Knowing what they know is half the battle: Investigating student conceptions of stoichiometry

Abstract

Stoichiometry is a core topic in high school chemistry, yet it is often one of the most daunting for students as the extensive range of chemical and mathematical concepts required for understanding make this topic complex and challenging for student learning (Wink & Ryan, 2019; Ramful & Narod, 2014). The long-standing interest in research into student learning has afforded conceptions, misconceptions and alternative conceptions as vehicles through which researchers can investigate student understanding (Taber, 2015; Gilbert & Watts, 1983).
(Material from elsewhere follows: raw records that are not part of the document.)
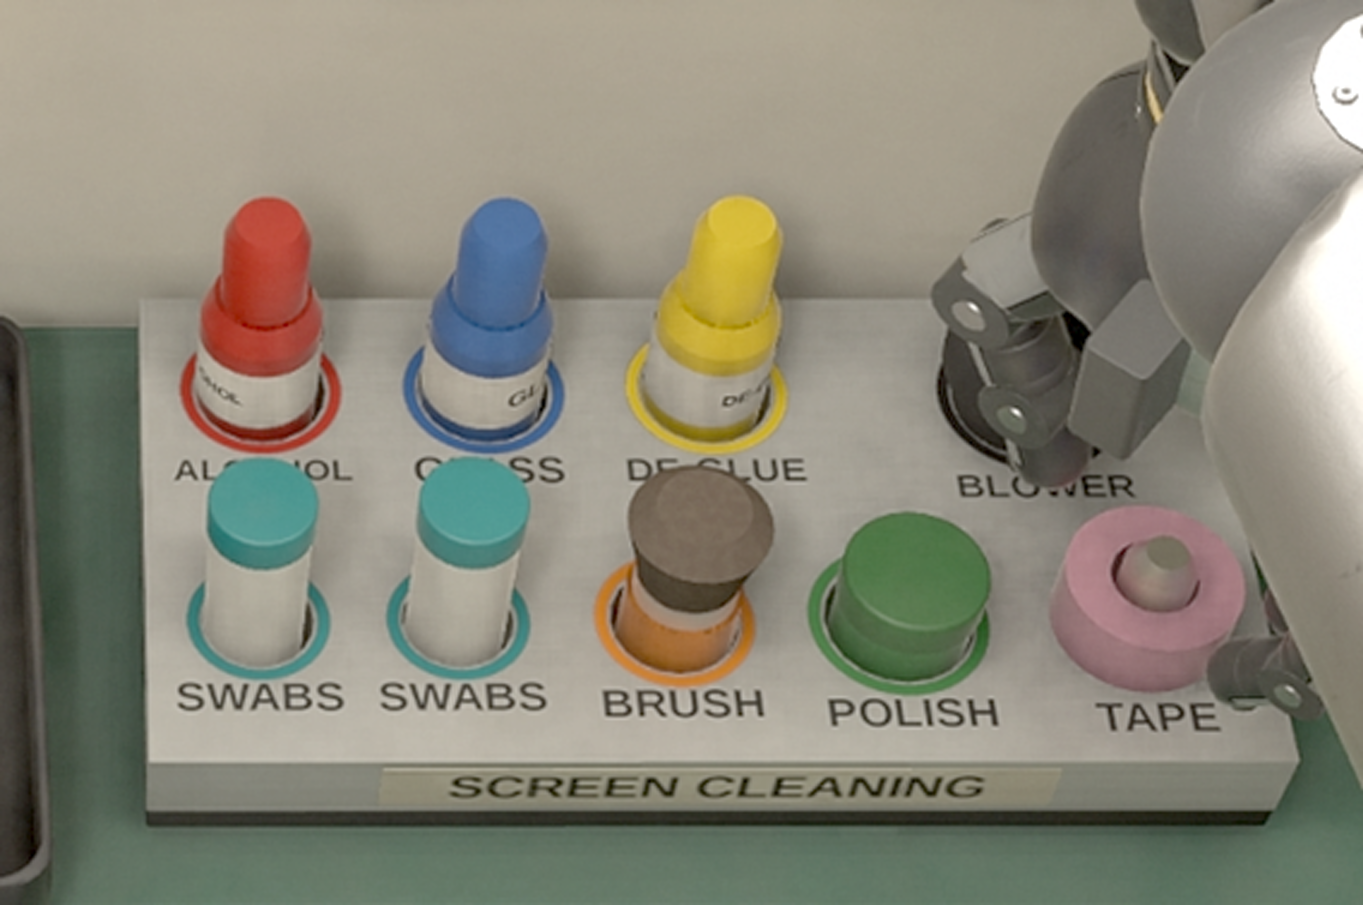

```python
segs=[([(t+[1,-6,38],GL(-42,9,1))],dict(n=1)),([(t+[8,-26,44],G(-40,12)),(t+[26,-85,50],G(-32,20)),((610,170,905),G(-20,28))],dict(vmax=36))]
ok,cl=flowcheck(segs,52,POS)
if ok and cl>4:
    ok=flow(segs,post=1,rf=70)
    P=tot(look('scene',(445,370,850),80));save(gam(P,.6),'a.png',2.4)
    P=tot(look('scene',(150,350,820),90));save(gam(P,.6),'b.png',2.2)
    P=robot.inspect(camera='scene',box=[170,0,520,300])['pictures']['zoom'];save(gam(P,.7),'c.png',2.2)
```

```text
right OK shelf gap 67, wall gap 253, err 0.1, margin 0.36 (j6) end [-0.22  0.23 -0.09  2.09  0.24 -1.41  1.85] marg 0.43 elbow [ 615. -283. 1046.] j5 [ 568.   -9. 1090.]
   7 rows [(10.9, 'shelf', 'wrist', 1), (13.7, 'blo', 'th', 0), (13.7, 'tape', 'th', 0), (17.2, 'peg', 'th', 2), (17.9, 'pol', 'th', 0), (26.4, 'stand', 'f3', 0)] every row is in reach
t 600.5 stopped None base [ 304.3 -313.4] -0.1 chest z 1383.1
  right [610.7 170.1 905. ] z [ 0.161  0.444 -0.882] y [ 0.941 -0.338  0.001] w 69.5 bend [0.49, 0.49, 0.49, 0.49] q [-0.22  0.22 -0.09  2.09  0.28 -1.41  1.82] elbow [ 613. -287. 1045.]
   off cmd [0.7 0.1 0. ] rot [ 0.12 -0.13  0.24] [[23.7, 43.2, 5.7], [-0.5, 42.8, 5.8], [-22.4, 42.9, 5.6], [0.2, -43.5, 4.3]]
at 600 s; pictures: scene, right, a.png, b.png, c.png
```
Two-tier diagnostic instruments have been used extensively in previous research for this purpose where they have been useful in obtaining data regarding students’ conceptions of the relevant subject matter (Treagust, 1988; Soeharto et al., 2019). This study involved development of a two-tier diagnostic instrument to investigate the interplay between stoichiometry and mathematics. There were four steps to the development and refinement of the two-tier diagnostic instrument: defining the scope of the project, constructing the first tier, obtaining alternative conceptions, and developing the second tier. With multiple refinements during the design phase, the development of the instrument was informed by face validation from ten ‘critical friends’ alongside written responses from both undergraduate and graduate students (n = 24) and think-aloud interviews (n = 12). The final version of the two-tier diagnostic instrument contains 21 items comprising 14 chemistry items and 7 mathematics items. Development of a two-tier diagnostic instrument that addresses two interrelated subject matter areas is a novel application of the two-tier diagnostic approach and the implications of this will be presented. 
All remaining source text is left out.